We find ourselves in the lobby and the astrologer is still there, looking wise, Our friends go over and chat him up. Missus and I decide to stroll around in the garden, which is looking awfully romantic by the light of the moon. We hold hands and reflect on the beauty of this place and how silent it is, compared to Bombay. "To be fair, a heavy metal concert would be silent compared to Bombay" I observe. Missus nods sagely in agreement. We're still strolling around when missus hears someone calling out her name. She looks around and sees our friends beckoning her to come on over and meet the astrologer. Missus is quite anti-astrologer and this promises to be fun. I tag along

The astrologer takes a good look at missus' palm, asks for her date of birth and does some sophisticated calculations using his fingers. Actually, I've always wondered about the nature of astrological mathematics which I've been told since childhood is really sophisticated and complex, but which nevertheless yields itself to computation using one's fingers. How cool it would be, I find myself reflecting occasionally, if legendary badass mathematicians did their stuff the same way. Imagine Euler calculating carefully on his fingers and concluding that e power i pi equals minus one, or Godel checking and rechecking using the fingers of both hands, before observing that an effectively generated theory capable of expressing elementary arithmetic cannot be both consistent and complete.

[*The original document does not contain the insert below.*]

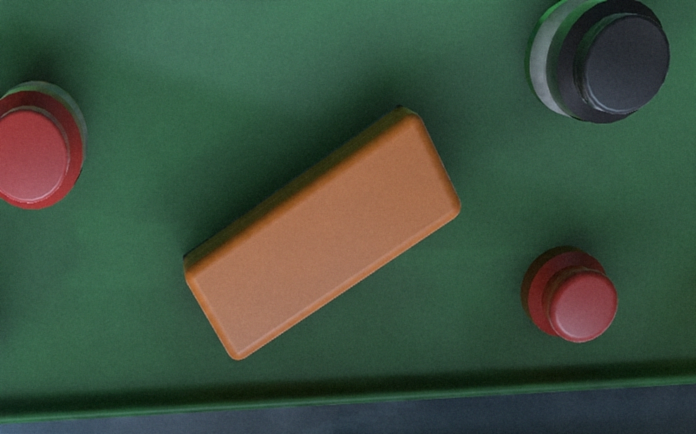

There, I wander off again. Sorry. Where was I? Ah, yes. The astrologer, presently having completed his computations, tells missus that she has wonderful children who love her deeply and will take very good care of her. Missus smiles. Encouraged, the astrologer continues. "Your husband is a gem of a man". Missus, to her credit, remains poker faced. "He is a pillar of strength in your life" Still poker faced. Red Indian Chiefs could take her correspondence course. "Your marriage is happy and will remain so for a very long time". And then, without warning "Your husband is indeed your god. You must touch his feet every morning". Missus gets a severe case of the giggles. The astrologer looks a little miffed. Missus controls herself and makes her impassive face again, but the magic is gone. The astrologer makes some general sounding predictions. We cross his palm with silver and push off to the dinner buffet.